Но в последние годы цена на землю в нашем городке резко подскочила! А я о том и знать не знал.

— Только надо очень быстро, — проговаривала Ольга. — Он москвич, этот покупатель, торопит нас. Завтра с утра к нотариусу… иначе мы не успеем оформить кредит… и квартира от нас уплывет… а мы к ней уже присмотрелись, попривыкли… Понимаете?

Как не понять! Дело спешное, промедление смерти подобно.

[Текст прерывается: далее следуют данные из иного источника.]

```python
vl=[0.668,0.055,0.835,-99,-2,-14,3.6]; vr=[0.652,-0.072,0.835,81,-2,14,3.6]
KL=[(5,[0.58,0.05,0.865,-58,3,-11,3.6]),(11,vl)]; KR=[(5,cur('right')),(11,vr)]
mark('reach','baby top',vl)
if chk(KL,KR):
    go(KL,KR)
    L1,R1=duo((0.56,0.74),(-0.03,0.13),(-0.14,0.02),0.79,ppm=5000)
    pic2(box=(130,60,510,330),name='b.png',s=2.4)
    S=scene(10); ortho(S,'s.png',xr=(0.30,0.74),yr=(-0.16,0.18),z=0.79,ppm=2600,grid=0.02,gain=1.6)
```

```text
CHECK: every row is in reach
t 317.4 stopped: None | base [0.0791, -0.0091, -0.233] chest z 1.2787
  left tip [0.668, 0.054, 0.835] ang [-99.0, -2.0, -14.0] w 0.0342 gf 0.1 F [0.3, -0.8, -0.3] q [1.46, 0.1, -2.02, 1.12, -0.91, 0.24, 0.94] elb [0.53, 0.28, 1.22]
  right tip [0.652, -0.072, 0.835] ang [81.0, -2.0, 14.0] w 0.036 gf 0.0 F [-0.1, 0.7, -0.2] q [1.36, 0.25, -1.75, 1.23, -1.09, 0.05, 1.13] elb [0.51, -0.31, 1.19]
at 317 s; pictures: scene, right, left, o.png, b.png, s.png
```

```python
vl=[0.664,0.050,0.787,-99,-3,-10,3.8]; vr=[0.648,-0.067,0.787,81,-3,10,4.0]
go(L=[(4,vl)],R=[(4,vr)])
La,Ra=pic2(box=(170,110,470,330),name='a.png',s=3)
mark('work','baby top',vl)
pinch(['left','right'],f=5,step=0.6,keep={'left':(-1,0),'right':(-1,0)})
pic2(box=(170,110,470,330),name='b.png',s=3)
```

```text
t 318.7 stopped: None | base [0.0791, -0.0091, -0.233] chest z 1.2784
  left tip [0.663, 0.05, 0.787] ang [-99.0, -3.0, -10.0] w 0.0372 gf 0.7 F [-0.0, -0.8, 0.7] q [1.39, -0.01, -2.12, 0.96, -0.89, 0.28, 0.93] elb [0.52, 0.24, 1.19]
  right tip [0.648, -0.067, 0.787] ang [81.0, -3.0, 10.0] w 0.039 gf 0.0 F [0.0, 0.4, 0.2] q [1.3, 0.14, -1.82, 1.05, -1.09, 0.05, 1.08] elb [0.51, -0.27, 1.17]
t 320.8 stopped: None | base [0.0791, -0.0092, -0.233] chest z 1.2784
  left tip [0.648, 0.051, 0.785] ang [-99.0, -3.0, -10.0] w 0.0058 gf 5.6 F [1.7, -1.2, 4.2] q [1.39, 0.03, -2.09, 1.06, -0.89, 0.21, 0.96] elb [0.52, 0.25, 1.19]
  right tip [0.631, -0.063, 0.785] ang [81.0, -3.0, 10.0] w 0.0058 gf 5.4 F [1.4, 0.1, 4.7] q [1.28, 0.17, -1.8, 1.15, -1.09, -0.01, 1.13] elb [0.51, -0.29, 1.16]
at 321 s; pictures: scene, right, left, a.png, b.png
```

На другой день поутру я подписал у нотариуса доверенность на имя племянницы. А через недолгое время узнал, что Ольга расторопно оформила нужные документы и столь же расторопно продала дом, наше общее наследственное владение. Продала не за ту цену, что называла — нет! — за гораздо большую. Я получил не половину, причитавшуюся мне, наследнику, вопреки прежнему страстному заверению — “Пополам! Пополам!” — а лишь десятую часть…

Передавали мне потом слова ликующей племянницы моей:

— На наш век простаков хватит!

Так она говорила своим коллегам в бюро по продаже недвижимости.
И там она видела полное взаимопонимание.

Теперь, если мы встречаемся в городе, она отводит глаза и спешит прошмыгнуть мимо, не останавливаясь.

 

 

Тот забавный случай с мышью в кошельке снова и снова вспоминается мне. Мы, невольные свидетели, смеялись, а на лице женщины, хозяйки кошелька, было омерзение и брезгливость. Я ее мысленно осудил тогда: чего уж так-то! Мышки такие славные — хитренькие, проворные...

Однако ныне я испытываю то же чувство брезгливости, от которого не могу избавиться.